Pamela Anderson twierdzi, że znany aktor się przed nią obnażył. "Rozpiął swój szlafrok..."
- W swoim pamiętniku Pamela Anderson napisała, że aktor Tim Allen miał obnażyć się przed nią pierwszego dnia planu zdjęciowego do serialu "Pan Złota Rączka".
- Słynna aktorka miała wówczas 23 lata, a jej kolega po fachu - 37 lat.

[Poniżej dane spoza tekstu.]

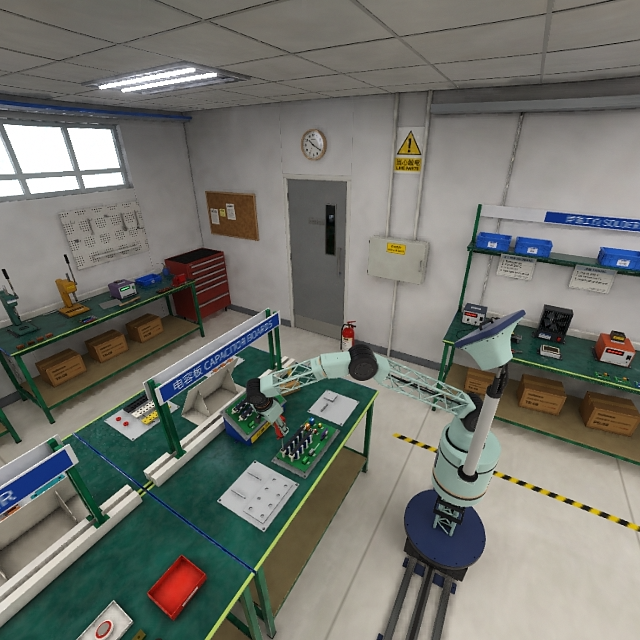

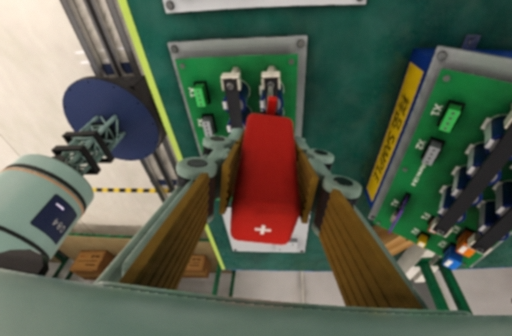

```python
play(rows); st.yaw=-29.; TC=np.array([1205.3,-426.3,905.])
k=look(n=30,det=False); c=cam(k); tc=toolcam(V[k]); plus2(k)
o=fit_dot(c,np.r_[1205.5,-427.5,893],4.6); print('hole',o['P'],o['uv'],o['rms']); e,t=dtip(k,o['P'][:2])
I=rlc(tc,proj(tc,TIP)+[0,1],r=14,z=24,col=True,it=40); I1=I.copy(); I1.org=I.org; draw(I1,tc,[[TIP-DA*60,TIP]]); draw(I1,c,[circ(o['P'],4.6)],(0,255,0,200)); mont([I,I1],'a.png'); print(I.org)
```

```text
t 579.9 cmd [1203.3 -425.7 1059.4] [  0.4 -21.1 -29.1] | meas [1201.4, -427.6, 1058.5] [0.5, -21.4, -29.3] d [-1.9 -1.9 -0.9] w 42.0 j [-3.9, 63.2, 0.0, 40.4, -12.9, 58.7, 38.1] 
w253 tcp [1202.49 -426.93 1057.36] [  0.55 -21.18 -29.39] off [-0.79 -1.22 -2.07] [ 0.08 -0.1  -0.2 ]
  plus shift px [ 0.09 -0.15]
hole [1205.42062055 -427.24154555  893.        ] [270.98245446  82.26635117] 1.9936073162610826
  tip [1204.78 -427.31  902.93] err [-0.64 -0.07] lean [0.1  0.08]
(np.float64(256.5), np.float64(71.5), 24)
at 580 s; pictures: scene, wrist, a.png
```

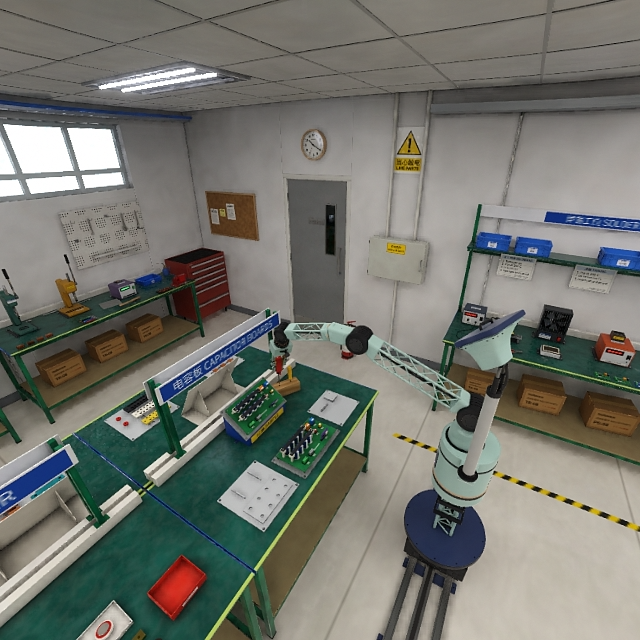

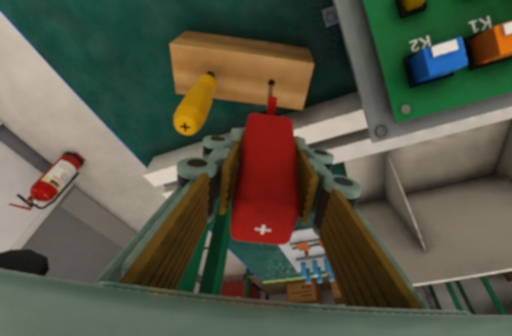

- Komik zaprzecza informacjom, które znajdziemy w książce Anderson. Twierdzi, że do podobnej sytuacji nigdy nie doszło.
Pamela Anderson twierdzi, że Tim Allen się przed nią obnażył
We wtorek 31 stycznia Pamela Anderson wyda autobiografię zatytułowaną "Love, Pamela", w której podzieli się z fanami swoimi wspomnieniami i zapiskami z pamiętnika. W książce odtwórczyni roli Casey Jean Parker w "Słonecznym Patrolu" opisała m.in. incydent z udziałem aktora komediowego Tima Allena ("Śnięty Mikołaj" i "Święta Last Minute").
W pamiętniku blondwłosa gwiazda streściła pierwszy dzień planu zdjęciowego do serialu "Pan Złota Rączka". Zgodnie z zapewnieniami Anderson jej kolega z obsady miał obnażyć się przed nią.
"Pierwszego dnia kręcenia wyszłam z garderoby, a na korytarzu zobaczyłam Tima stojącego w swoim szlafroku. Rozpiął go przede mną, a pod spodem był kompletnie nagi. Powiedział, że to sprawiedliwe, bo widział mnie już gołą. 'Teraz jesteśmy kwita'. Zaśmiałam się zakłopotana" – czytamy.
Warto mieć na uwadze, że w podczas kręcenia serialu, czyli w 1991 roku, Anderson miała 23 lata, a aktor, o którym wspominała - 37 lat. Słowa Allena mogły nawiązywać do sesji zdjęciowej do magazynu "Playboy", w której wystąpiła przed laty jego ekranowa koleżanka.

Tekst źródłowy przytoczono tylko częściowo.